For better and for worse, Californians associate health with our bodies, and immigrants have shaped how we maintain them. Our devotion to wine as elixir dates back to Jean-Louis Vignes, a Frenchman who was California’s first commercial winemaker and used his resulting fortune to build a hospital.
And California’s concepts of healthy eating also have immigrant roots. Catherine Nimmo, a doctor who immigrated from the Netherlands, founded America’s first vegan society in our state in 1948. She often wrote of “the Oneness of all Life,” a California-friendly philosophy that still shapes our state’s animal protection laws.
Immigrants to California have often changed American minds when it came to diet. Spicy food was once seen as dangerous to eat. But immigrants, via such delicacies as spicy tacos and spicy curries and the Thailand-inspired wonder sauce Sriracha, convinced us otherwise. And that was quickly followed by research demonstrating that capsaicin, the compound that makes food hot, keeps us from overeating, lowers our blood pressure, and has cancer-fighting properties. Pass the jalapeños.
Eating raw fish seemed dangerous until sushi master Shigeo Saito arrived in Los Angeles from Japan in the 1960s, and he and the chefs who followed, among them Nobu Matsuhisa, began to convince us otherwise. (We don’t call it the California roll for nothing.) More recently, immigrant entrepreneurs turned Middle Eastern street foods, like hummus and falafel, into California health food staples. And, in response to an American epidemic of peanut allergies, Israeli emigrants have contributed to the popularity of a baby-friendly peanut puff called Bamba, which Trader Joe’s now sells.
Then, when we burn off those calories so we can look more like the beautiful immigrants Hollywood casts in films, we lean heavily on practices brought here by immigrants.
What is more California than a yoga workout?

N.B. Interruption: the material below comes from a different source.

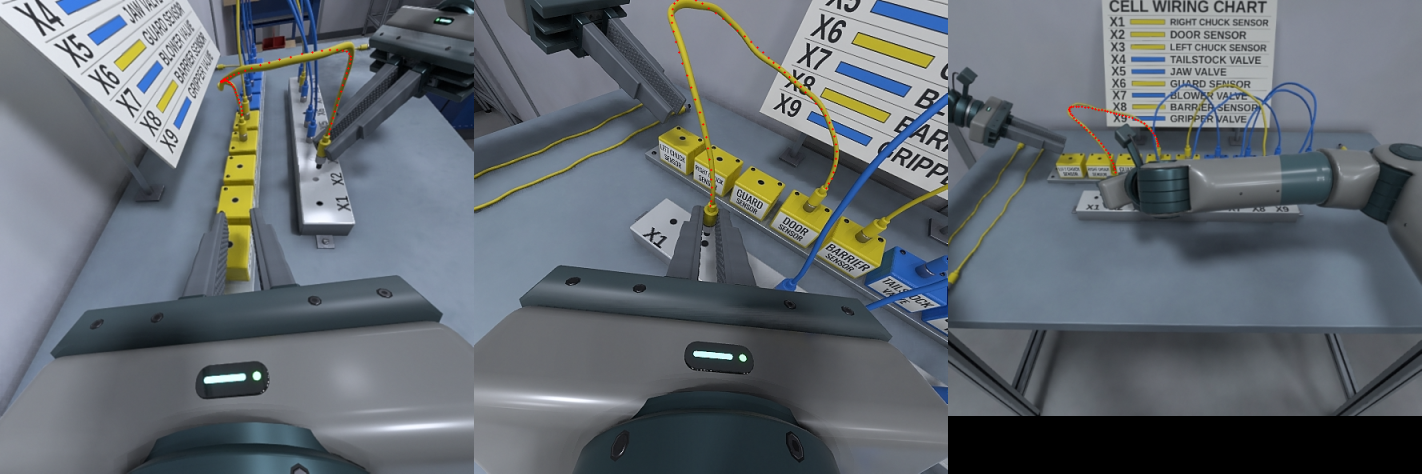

The state has seen waves of immigrant yogis make and remake yoga practice, from the guru Paramahansa Yogananda (who founded the Self-Realization Fellowship in L.A. in 1920) to Russian-born Indra Devi (who started yoga schools in Hollywood in the 1950s) to, in our era, Bikram Choudhury (known for hot yoga before he became a fugitive).
And after an hour on the yoga mats, Californians love nothing more than a soak in a hot tub, an idea that came from Japan and was adapted by California winemakers, who used their barrels to make the first such baths. Or if you’re really hurting, you might slip into a whirlpool bath, with jets first invented as a rheumatoid arthritis cure by an Italian immigrant to California named Candido Jacuzzi.
It is no exaggeration to say that Californians have chosen to be ruled by immigrant visions of health. After all, it was two brothers from Canada, Joe and Ben Weider, who popularized bodybuilding and working out with weights, sparking the gym industry that is an inescapable feature of the state landscape.
The Weiders were helped in this work by a young man who, at their urging, immigrated to Los Angeles from Austria. Arnold Schwarzenegger became such an avatar of muscular American fitness that Californians elected him governor in 2003.
He couldn’t balance the budget, but he got good reviews for his policies on health care.